Year of Living the Community: Week 31

IT'S A REVOLUTION

Jana, posting for the CCP Experiment Team

Limes in abundance are part of the lush growth of The Mulch Pit community garden in Darwin. Photo by Cosmic Person and TMP facilitator Lucy. 

Limes in abundance are part of the lush growth of The Mulch Pit community garden in Darwin. Photo by Cosmic Person and TMP facilitator Lucy

(Permaculture is) a revolution. But it’s the sort of revolution that no one will notice. It might get a little shadier. Buildings might function better. You might have less money to earn because your food is all around you and you don’t have any energy costs. Giant amounts of money might be freed up in society so that we can provide for ourselves better... So it’s a revolution. But permaculture is anti-political. There is no room for politicians or administrators or priests. And there are no laws either. The only ethics we obey are: care of the earth, care of people, and reinvestment in those ends.
— Bill Mollison

In the course of finding material for this week's daily Cosmic Quotes, I looked to Bill Mollison, founder of modern permaculture. Mollison died in September last year; his birthday is coming up this week, 4 May. He would have been 89 this year. His co-developer, David Holmgren, is considerably younger and is still going strong. Earlier this month Holmgren was awarded an Honorary Doctorate from CQ University which last year launched a graduate certificate program in Permaculture Design. 

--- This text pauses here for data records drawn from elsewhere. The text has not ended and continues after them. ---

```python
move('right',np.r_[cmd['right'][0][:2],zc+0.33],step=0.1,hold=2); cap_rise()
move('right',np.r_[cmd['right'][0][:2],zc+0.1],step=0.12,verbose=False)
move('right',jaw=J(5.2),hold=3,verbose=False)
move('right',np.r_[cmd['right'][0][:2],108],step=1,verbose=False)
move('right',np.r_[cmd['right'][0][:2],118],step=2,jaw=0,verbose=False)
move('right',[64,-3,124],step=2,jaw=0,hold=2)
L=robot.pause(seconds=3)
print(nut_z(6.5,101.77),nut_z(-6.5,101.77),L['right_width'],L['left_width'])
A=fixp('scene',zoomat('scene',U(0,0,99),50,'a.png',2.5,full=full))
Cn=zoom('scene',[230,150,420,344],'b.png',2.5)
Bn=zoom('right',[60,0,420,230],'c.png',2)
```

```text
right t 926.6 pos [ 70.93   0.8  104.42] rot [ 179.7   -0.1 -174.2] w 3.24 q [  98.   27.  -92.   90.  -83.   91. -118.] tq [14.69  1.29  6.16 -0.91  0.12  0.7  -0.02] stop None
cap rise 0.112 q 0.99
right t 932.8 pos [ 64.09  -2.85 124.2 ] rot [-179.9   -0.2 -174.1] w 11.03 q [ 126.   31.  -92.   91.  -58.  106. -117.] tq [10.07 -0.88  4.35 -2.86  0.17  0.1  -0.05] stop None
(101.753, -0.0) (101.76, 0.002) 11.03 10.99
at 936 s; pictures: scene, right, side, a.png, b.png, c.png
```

My permaculture teacher is an amazing woman named Rosemary Morrow She's taught permaculture all over the world and continues to guide groups via Skype in Afghanistan, Greece, Argentina (to name a few pins on her map of influence).

I think this was succinctly put by Bill Mollison (co-founder of permaculture) when he said: Permaculture enables what is morally required and scientifically necessary. So for me, a scientist with moral learnings and wanting to be part of the solution and stop being part of the problem, permaculture through its principles and strategies meant that I didn’t have to do my own research, nor put together my own framework. It fell into place and gave my life foundations and meaning. I love living permaculture because the techniques are not always evident and so there is always room for creative personal response.
— Rosemary Morrow

It was a permaculture design class with Rosemary in Darwin 8 years ago that inspired Cosmic Person Gai Nowland and me to suggest to a group of friends that we try converting an unused hard scrabble parking lot into a garden. Soon enough - since things grow quickly in the tropics - The Mulch Pit emerged. Gai coined our motto all those years ago: Veggies grow in veggie gardens, flowers grow in flower gardens...and people grow in community gardens.

The Mulch Pit permaculture garden, Rapid Creek NT

The Mulch Pit permaculture garden, Rapid Creek NT

It was the permaculture basic motto that caught my attention all those years ago and still guides my life and work. Care for people; Care for the Earth; Enough for all. I think it's pretty Cosmic.